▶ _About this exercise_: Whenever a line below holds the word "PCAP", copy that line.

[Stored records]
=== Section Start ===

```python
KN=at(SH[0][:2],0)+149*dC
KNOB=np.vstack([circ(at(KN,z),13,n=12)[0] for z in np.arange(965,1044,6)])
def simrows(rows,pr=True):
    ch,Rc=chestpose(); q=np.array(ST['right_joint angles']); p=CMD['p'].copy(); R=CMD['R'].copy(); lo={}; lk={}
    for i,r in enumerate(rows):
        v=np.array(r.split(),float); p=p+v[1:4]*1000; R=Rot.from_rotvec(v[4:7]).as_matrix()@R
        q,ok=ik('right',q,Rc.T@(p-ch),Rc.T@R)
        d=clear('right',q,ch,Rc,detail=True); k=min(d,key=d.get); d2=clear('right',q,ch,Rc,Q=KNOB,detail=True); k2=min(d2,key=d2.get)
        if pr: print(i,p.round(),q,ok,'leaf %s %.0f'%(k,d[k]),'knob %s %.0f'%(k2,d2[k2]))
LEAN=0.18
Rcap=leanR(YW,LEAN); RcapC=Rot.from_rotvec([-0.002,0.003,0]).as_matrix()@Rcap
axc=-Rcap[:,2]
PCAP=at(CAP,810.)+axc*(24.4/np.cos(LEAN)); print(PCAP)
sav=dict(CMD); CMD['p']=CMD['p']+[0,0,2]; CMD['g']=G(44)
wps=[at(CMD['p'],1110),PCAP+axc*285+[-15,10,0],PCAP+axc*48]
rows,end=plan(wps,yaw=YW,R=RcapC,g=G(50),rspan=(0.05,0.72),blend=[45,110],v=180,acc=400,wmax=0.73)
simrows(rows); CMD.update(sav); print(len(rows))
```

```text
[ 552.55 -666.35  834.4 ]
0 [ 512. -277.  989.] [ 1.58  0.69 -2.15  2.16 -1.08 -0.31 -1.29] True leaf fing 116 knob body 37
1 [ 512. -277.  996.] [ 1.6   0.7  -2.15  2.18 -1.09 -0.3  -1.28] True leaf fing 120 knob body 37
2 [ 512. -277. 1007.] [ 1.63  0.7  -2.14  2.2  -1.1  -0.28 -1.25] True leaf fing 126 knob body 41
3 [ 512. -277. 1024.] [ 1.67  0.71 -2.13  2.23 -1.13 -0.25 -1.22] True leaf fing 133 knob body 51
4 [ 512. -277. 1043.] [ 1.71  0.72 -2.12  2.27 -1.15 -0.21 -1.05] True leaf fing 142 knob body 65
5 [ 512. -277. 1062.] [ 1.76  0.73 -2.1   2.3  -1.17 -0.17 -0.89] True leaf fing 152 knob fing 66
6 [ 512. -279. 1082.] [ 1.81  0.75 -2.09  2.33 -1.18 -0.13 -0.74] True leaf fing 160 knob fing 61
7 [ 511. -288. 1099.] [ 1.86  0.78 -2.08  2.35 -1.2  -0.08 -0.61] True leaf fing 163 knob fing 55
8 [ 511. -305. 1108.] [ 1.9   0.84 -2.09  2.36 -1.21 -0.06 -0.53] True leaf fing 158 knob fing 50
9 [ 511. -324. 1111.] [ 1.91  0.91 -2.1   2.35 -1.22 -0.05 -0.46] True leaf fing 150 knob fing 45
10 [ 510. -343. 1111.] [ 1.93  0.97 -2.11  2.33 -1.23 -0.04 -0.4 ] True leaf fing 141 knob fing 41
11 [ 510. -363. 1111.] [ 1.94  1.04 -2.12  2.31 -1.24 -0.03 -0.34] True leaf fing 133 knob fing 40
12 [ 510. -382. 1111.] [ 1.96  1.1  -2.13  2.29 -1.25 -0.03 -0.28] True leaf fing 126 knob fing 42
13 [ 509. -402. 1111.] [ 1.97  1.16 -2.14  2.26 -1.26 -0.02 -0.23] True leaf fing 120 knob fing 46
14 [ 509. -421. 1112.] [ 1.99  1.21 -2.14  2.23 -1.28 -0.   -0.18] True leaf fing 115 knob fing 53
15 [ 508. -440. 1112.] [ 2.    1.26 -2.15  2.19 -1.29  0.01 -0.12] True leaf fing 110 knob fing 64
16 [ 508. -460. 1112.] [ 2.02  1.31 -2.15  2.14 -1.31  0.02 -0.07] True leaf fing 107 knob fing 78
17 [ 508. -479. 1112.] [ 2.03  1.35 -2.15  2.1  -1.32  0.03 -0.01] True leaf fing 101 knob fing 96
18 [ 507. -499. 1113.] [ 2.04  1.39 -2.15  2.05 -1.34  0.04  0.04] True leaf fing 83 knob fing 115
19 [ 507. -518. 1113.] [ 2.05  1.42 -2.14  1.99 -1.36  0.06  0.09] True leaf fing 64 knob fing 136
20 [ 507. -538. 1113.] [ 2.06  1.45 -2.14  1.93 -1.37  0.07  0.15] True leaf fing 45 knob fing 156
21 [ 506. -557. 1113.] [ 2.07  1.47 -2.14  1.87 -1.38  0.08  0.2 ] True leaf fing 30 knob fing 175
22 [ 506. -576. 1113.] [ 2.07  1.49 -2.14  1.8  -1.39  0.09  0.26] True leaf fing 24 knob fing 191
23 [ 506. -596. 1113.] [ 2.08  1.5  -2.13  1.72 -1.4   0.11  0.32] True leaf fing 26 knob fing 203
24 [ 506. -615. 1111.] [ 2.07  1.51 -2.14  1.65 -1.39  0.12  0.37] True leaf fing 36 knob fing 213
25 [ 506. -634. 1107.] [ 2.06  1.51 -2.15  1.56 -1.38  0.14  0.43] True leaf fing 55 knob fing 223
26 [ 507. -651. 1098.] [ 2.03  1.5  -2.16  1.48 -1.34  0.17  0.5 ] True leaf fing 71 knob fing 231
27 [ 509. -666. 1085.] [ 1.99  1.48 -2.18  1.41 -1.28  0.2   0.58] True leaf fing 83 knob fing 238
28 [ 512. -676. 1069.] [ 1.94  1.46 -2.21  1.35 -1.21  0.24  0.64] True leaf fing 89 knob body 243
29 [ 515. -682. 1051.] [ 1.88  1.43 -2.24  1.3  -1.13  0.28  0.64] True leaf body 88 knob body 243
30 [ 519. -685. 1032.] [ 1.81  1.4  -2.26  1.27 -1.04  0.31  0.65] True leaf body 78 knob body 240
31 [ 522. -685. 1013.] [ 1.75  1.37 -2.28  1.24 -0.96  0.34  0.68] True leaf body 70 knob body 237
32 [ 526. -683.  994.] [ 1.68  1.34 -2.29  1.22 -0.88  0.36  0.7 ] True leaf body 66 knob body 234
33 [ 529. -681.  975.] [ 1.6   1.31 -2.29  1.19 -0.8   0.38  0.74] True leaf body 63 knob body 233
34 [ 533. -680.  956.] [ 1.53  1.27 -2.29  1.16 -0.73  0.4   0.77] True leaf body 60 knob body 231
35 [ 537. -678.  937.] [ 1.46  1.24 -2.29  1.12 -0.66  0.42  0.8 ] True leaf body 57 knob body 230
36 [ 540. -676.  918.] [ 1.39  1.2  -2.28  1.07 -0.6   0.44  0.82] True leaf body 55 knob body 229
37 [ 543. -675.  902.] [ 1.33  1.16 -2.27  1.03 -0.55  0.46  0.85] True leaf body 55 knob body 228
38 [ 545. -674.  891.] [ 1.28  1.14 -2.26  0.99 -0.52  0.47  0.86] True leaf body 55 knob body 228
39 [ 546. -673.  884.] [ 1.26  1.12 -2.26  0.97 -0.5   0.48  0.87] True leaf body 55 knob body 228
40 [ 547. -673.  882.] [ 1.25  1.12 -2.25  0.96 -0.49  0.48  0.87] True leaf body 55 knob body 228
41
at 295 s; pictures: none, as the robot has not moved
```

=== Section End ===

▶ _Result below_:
PCAP=at(CAP,810.)+axc*(24.4/np.cos(LEAN)); print(PCAP)
wps=[at(CMD['p'],1110),PCAP+axc*285+[-15,10,0],PCAP+axc*48]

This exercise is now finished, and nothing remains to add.